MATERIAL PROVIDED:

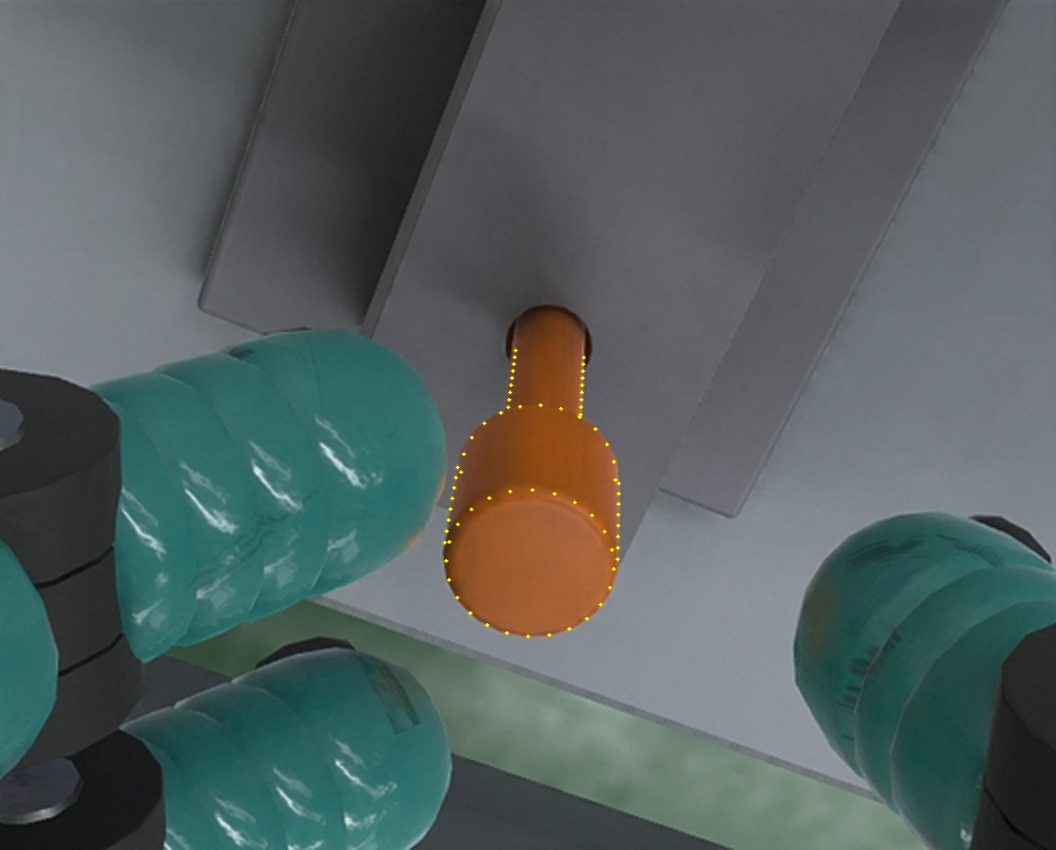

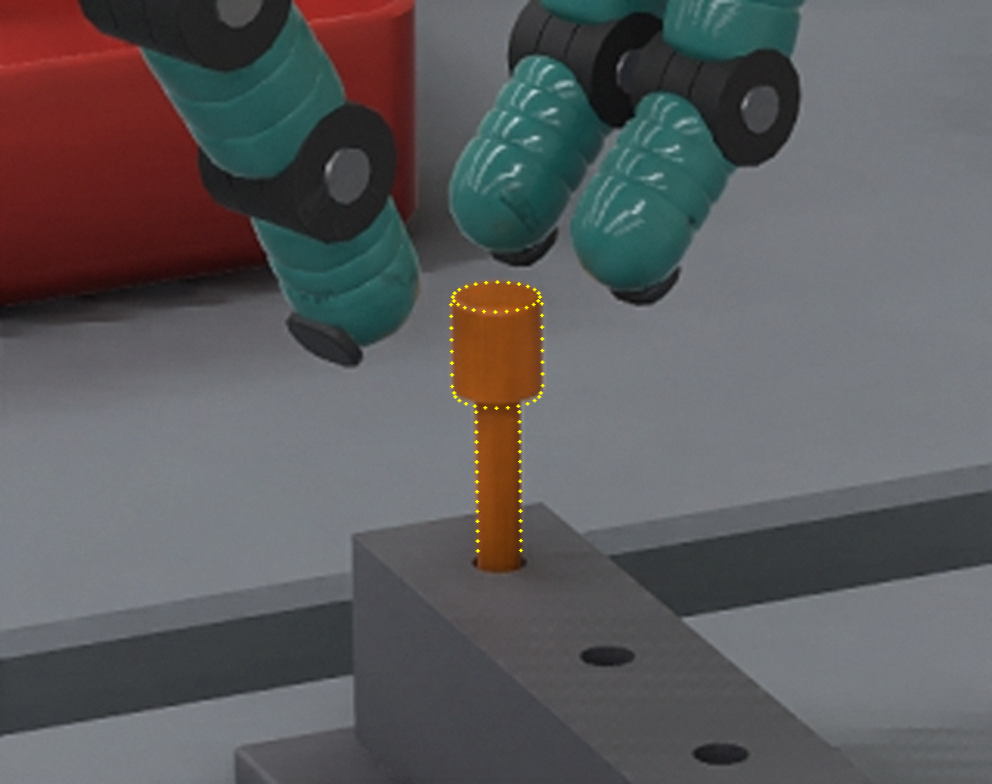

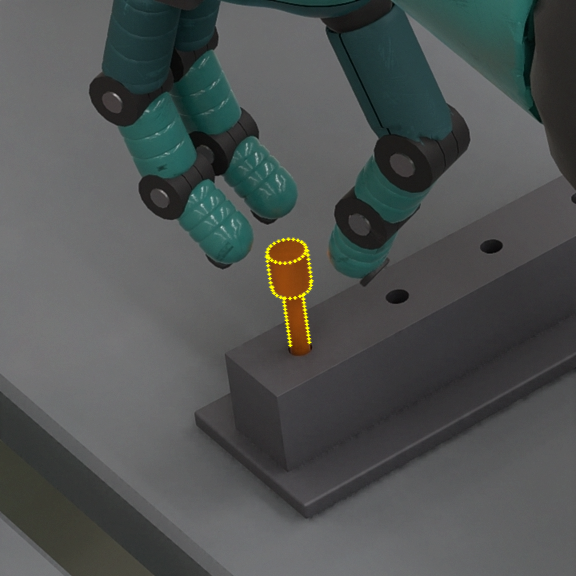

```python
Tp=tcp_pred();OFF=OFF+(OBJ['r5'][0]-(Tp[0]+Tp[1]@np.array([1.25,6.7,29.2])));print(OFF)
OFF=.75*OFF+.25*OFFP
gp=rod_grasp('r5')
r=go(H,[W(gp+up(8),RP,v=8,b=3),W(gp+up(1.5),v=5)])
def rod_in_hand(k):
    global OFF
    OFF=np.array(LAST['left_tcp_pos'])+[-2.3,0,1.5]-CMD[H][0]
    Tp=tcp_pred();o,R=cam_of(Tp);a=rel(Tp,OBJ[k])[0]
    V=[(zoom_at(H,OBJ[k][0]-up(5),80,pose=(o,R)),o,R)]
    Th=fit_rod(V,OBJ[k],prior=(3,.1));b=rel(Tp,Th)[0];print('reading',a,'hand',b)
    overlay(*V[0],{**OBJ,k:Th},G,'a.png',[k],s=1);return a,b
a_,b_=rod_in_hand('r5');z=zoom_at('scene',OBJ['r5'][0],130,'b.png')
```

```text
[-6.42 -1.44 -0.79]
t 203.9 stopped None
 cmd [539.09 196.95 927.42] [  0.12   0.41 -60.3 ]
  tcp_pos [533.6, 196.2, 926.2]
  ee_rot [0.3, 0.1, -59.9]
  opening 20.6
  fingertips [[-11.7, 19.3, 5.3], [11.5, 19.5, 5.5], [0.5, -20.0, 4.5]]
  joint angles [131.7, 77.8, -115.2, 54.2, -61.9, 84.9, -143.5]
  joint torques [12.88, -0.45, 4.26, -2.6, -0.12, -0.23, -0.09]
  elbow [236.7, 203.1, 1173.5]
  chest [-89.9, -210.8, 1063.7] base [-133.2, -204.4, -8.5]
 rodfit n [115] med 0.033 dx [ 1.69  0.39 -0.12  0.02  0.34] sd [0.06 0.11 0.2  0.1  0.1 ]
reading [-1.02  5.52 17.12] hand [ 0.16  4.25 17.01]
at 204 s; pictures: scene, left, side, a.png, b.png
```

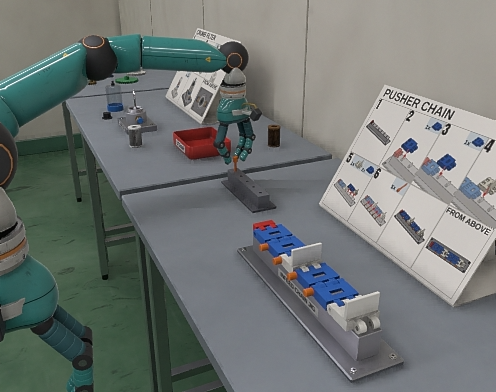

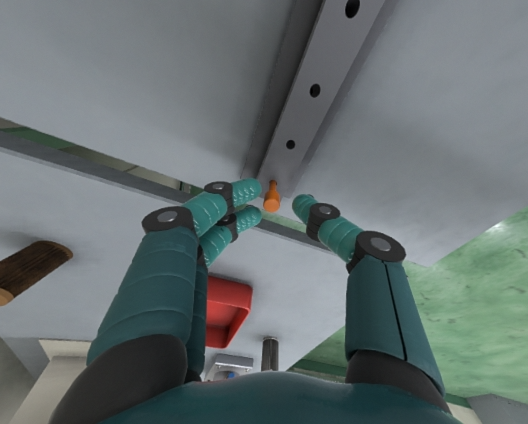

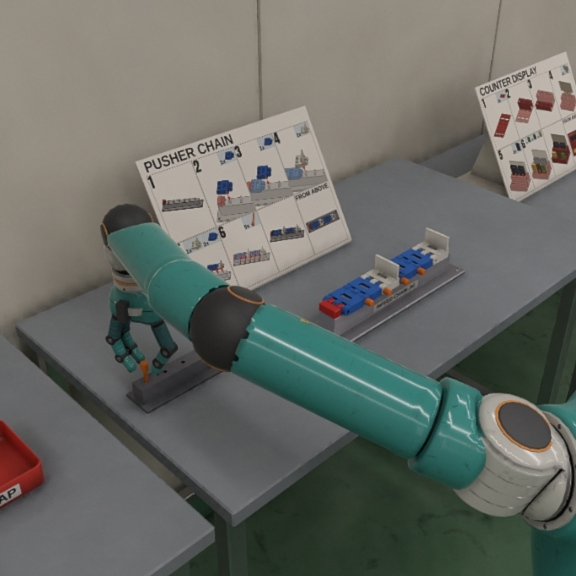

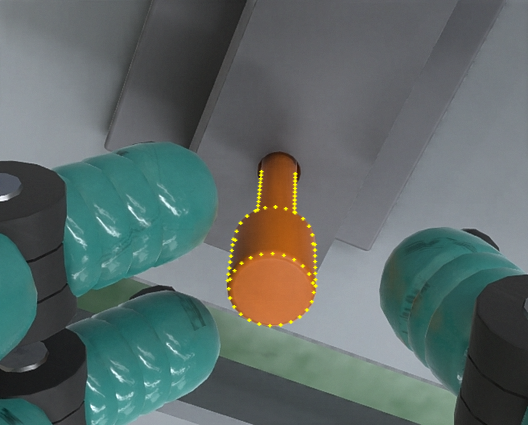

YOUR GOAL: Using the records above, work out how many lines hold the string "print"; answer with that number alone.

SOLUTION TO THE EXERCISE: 2